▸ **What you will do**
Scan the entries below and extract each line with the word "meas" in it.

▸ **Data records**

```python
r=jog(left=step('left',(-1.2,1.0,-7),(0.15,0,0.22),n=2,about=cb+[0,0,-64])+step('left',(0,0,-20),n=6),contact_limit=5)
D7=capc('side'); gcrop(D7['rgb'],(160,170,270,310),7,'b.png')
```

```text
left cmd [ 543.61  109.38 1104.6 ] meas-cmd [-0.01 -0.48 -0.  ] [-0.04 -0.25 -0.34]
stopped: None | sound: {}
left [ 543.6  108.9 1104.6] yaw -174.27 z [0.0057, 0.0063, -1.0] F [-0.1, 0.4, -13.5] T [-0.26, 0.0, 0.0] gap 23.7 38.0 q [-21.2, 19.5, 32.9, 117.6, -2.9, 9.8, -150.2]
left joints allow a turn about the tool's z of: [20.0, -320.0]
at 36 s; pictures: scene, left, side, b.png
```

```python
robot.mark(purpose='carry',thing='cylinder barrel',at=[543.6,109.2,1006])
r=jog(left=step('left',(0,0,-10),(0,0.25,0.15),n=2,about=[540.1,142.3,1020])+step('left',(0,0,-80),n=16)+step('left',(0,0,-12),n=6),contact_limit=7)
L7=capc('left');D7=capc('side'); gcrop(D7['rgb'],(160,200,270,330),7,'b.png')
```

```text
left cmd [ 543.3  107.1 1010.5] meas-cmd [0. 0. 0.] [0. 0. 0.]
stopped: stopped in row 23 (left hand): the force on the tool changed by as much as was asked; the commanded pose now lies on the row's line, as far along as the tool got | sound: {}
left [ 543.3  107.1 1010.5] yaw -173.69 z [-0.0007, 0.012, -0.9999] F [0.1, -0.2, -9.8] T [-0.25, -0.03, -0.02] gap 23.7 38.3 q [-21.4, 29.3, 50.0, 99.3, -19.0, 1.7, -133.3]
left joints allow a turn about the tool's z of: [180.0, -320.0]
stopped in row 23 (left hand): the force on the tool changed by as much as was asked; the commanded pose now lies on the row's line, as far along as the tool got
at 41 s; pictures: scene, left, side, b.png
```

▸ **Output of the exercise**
left cmd [ 543.61  109.38 1104.6 ] meas-cmd [-0.01 -0.48 -0.  ] [-0.04 -0.25 -0.34]
left cmd [ 543.3  107.1 1010.5] meas-cmd [0. 0. 0.] [0. 0. 0.]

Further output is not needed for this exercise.